The Climate Skeptic

The Climate Skeptic

A Climate Debate. At Last

To bin, or not to bin, that is the question

Ben Pile
May 28, 2026
∙ Paid

Last week the Spectator hosted a debate on Net Zero, provocatively titled “back it or bin it”. For the proposition, economist and journalist Liam Halligan and Lord Peter Lilley stood in at the last minute for Reform Party MP Richard Tice and energy market analyst Kathryn Porter, neither of whom were able to make it. Opposing the binning were Bob Ward, policy and communications director of the Grantham Research Institute at the LSE, and Shahrar Ali, former Deputy Leader of the Green Party. Good.

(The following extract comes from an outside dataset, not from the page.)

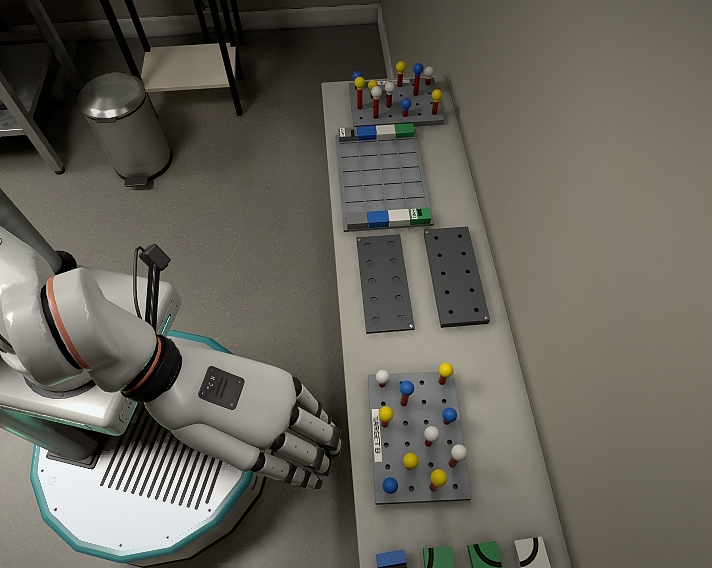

Debates about climate policy have for too long – and still are – too rare. But can they ever achieve anything, when such debates have at their core a fundamental contradiction?

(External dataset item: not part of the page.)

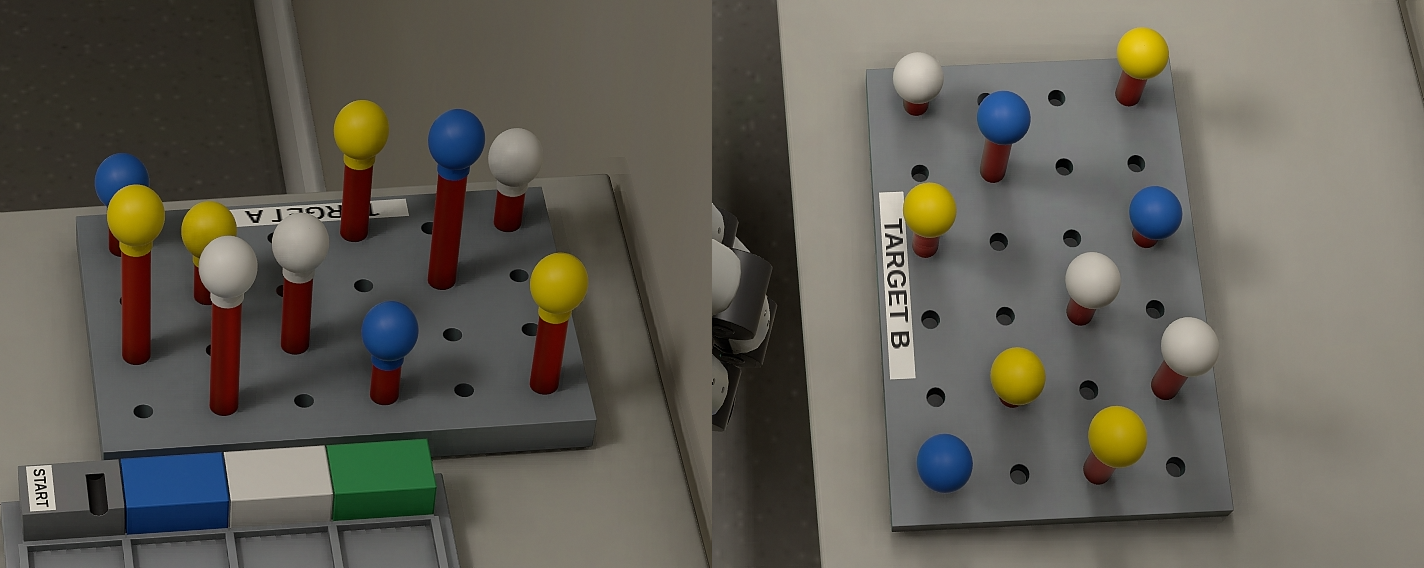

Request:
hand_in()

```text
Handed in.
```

I am not merely talking about the impossibility of reconciling entrenched, counterposed and mutually hostile positions, decades in the brewing, which have for that time created an atmosphere that can be characterised as, at best, ‘febrile’. As far back as the 1990s, the rise of the climate agenda somewhat coinciding with the arrival of domestic internet access, climate change ‘denial’ provoked intense outrage, despite the scientific consensus not speaking of “unequivocal evidence” until the IPCC’s 2001 Third Assessment Report. And, as soon as that claim was made, it was examined, and rather than cementing the foundations of a global policy agenda, it became a wellspring of fierce controversy.

In my view, and I think in the view of many others, that is how it works: once you claim to have “unequivocal evidence”, your claim that this fact in turn creates an equally unimpeachable imperative puts a massive target on the evidence. On the counter-position, only someone motivated by bad-mindedness of one form or another would even countenance scrutiny of the claim that compels the reorganisation of society and the concomitant suspension of liberal, democratic traditional norms. And so it rolled on, for decades: science was pitched against ‘denial’ and the causes of denial.

Back at the Emmanuel Centre, a well-organised, well-chaired and for the most part good-humoured debate on a well-constructed question began. If only there had been dozens, hundreds, perhaps even thousands more such debates, we would not be in the position we are in now.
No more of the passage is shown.